Since setting up at the new Paco Command Center in Southport, NC, we've been extremely busy putting in plants. The property has a thirty or forty yard strip of nothing on our side of a ridge of holly trees that runs along the back property line from east to west, and a similar swath of nothing running from the NE corner south to the street in front of the house. The respective strips are covered in pine straw, and vary from 7 feet to 12 feet wide. So, we're trying to fill up that space, although it may take a couple of years to do it. The upside is that it's all a kind of canvas on which we can create our own botanical vision. While I would have been delighted to fill up the space with various noxious shrubs and carnivorous plants, Mrs. Paco wisely insisted on more orthodox specimens, chosen for beauty and/or usefulness. We've planted blueberry bushes, a raspberry bush, gardenias, cannas of various striking colors, Arizona blanket flowers (which we were fortunate to discover on a nearby vacant lot), day lilies, zinnias, knockout roses, irises and many more species, too numerous to list all at once.
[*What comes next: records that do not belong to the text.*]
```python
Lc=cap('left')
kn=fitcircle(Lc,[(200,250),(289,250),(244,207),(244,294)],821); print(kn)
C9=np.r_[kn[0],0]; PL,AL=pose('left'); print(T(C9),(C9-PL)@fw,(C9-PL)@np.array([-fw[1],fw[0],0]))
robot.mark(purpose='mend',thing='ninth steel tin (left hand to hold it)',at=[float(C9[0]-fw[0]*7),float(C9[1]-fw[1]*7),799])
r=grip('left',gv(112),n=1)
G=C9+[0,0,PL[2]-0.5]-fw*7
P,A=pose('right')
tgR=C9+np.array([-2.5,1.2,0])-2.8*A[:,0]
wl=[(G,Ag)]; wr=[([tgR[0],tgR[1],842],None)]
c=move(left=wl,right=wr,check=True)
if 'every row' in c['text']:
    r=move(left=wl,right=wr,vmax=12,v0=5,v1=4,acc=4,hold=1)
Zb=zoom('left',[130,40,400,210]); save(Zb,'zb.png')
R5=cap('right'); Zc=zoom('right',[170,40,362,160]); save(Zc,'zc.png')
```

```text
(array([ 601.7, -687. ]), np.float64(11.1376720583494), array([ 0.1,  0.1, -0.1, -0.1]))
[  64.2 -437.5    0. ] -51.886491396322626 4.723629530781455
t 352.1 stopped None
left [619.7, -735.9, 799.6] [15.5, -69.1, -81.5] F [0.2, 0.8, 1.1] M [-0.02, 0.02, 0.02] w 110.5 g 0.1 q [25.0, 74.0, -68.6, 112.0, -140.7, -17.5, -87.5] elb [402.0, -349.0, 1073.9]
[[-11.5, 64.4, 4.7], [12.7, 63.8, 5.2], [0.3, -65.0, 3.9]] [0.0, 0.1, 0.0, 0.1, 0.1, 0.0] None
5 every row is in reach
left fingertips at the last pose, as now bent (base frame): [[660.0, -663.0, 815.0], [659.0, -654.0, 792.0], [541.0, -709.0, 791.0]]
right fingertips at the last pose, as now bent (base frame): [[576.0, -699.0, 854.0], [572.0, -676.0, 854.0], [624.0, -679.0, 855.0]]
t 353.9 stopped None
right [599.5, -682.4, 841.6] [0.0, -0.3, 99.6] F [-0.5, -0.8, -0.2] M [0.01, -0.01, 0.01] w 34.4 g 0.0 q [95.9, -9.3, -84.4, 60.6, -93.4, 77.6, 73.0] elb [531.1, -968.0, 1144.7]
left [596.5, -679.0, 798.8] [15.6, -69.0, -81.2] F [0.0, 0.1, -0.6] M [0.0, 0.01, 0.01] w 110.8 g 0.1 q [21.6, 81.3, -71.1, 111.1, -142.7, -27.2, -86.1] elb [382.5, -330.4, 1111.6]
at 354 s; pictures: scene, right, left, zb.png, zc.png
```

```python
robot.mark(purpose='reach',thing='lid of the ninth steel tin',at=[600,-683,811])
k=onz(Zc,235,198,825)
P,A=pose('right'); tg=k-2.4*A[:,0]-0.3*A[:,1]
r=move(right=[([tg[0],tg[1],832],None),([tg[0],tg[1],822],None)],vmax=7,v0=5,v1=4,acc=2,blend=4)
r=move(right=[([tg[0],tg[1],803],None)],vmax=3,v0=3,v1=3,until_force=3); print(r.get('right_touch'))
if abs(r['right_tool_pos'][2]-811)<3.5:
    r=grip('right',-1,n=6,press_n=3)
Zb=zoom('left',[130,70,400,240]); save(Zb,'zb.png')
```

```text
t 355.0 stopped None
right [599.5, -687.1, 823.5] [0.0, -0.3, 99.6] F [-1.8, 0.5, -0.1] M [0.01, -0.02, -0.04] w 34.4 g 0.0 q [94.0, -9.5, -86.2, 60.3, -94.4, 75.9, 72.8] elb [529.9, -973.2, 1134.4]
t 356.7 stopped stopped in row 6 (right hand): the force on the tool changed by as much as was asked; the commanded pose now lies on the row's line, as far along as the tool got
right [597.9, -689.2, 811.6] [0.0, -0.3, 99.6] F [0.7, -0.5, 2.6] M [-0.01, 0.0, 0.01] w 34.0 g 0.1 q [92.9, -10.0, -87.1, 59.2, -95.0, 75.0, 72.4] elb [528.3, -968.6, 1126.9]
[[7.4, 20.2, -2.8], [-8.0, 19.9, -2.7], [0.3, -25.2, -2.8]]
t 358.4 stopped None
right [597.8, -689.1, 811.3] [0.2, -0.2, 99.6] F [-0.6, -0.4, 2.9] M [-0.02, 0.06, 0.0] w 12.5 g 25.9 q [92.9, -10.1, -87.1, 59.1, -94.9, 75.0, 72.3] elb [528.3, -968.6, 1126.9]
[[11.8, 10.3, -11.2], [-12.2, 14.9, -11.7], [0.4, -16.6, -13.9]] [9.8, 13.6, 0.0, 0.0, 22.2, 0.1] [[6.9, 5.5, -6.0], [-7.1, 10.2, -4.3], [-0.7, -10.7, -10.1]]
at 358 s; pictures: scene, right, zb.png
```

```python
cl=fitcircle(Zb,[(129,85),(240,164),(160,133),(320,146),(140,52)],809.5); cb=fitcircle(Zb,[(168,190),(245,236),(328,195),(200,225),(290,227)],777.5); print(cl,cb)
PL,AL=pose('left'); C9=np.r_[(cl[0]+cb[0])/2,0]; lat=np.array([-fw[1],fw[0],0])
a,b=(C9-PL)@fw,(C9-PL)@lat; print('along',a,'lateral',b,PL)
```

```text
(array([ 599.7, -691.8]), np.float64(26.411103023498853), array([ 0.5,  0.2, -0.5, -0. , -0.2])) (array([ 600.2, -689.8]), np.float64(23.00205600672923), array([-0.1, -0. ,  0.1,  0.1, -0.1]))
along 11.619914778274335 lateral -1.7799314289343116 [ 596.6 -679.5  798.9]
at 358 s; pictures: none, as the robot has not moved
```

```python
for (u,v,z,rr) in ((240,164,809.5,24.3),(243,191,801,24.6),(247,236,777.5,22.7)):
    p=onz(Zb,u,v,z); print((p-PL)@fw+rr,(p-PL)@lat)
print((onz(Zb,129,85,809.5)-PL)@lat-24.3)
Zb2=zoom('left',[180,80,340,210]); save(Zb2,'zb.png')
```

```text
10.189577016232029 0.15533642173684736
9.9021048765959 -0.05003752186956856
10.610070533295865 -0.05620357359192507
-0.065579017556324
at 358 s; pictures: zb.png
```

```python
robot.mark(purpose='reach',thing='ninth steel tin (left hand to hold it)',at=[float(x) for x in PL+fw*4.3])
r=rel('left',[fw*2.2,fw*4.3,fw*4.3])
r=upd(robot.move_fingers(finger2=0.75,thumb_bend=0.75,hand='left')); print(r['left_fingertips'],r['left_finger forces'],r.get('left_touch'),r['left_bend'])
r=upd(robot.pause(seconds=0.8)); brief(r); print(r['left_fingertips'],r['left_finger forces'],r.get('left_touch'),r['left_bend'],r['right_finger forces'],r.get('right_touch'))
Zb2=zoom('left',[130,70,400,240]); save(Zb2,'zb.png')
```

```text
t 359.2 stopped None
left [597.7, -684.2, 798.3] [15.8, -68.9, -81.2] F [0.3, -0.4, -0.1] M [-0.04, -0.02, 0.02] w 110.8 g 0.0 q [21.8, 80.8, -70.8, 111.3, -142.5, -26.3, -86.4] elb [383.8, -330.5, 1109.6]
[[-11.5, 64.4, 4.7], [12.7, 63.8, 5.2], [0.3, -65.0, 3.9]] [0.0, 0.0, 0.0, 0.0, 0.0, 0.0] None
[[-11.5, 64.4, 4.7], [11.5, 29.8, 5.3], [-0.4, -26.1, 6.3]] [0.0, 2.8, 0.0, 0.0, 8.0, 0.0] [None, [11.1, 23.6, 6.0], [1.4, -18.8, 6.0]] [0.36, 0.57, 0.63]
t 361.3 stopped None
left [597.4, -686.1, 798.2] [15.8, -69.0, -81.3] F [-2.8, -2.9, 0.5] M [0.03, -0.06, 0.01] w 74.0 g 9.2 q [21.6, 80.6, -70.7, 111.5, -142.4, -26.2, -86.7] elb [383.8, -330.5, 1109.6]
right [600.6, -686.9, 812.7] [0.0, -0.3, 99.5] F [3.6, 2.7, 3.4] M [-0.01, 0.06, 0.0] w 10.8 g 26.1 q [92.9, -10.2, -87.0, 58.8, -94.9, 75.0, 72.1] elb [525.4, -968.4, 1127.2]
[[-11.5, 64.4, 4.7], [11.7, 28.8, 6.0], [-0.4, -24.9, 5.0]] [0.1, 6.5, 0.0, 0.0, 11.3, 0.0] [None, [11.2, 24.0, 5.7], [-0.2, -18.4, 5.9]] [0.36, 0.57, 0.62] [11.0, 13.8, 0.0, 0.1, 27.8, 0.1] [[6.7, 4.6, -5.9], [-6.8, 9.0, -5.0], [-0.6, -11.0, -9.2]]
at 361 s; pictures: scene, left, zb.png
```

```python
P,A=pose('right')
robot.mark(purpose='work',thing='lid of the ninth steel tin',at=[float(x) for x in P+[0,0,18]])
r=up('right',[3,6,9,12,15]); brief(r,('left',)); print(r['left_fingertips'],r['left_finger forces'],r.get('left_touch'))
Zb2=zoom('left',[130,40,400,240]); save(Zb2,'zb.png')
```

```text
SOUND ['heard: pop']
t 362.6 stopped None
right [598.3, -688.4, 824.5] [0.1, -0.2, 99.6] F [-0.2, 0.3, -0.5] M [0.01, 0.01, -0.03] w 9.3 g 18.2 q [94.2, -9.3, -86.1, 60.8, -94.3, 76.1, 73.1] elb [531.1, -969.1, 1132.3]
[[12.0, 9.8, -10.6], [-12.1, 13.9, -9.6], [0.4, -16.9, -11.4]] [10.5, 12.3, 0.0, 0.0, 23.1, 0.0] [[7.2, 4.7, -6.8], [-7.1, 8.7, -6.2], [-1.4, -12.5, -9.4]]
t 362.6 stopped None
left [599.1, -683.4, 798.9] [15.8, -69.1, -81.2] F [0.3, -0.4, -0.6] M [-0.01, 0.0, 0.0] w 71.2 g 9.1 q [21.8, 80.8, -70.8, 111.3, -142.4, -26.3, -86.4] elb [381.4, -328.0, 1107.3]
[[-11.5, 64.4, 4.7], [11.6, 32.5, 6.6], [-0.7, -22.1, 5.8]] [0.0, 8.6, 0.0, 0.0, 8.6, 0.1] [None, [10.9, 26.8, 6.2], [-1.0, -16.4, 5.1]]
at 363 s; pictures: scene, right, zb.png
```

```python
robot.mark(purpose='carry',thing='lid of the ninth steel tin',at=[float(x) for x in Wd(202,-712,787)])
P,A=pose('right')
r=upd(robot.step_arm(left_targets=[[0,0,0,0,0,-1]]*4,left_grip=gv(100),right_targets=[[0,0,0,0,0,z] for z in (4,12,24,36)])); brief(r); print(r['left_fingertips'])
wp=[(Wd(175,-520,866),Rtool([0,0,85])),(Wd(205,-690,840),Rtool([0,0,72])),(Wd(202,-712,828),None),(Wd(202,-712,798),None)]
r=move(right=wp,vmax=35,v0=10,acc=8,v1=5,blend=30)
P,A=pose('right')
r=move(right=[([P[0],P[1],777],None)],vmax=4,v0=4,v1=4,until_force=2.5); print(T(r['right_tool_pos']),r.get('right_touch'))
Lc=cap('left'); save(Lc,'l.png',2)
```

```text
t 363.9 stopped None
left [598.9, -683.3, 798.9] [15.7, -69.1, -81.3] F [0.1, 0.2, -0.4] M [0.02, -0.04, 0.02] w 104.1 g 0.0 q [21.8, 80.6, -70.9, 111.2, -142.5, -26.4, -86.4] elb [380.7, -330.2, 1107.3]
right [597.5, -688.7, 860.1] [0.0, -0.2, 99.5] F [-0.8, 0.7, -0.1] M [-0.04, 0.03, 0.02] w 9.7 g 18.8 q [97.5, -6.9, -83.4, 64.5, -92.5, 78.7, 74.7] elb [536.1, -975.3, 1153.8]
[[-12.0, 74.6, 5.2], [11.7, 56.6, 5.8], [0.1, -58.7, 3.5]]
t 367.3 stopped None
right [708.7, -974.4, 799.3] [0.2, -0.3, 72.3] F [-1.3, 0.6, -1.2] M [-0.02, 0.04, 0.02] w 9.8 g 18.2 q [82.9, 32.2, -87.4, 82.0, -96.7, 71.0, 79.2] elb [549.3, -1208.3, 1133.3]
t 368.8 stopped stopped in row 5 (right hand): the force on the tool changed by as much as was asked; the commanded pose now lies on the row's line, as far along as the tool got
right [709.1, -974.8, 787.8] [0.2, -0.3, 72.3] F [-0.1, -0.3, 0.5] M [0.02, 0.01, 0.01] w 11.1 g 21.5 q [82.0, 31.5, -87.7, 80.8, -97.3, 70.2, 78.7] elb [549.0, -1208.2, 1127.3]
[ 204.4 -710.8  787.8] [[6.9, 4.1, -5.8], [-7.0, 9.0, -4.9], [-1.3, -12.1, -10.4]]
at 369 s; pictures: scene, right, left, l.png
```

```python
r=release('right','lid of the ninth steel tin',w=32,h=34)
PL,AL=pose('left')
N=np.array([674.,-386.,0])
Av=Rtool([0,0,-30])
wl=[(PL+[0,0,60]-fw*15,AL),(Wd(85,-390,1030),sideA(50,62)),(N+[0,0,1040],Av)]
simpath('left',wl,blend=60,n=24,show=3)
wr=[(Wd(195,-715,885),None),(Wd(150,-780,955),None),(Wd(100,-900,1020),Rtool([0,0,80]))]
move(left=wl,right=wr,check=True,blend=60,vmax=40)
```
Here are a few items that I find particularly pleasing.
Hardy white hibiscus. We brought some of these back from northern Virginia, and they are thriving in this heat.
I don't know that I've ever seen such intensely blue flowers as the ones on this blue delphinium butterfly plant.
We have a couple of stands of Texas star (also known as swamp hibiscus) which we grew from seeds collected from the ones we had back in Fairfax.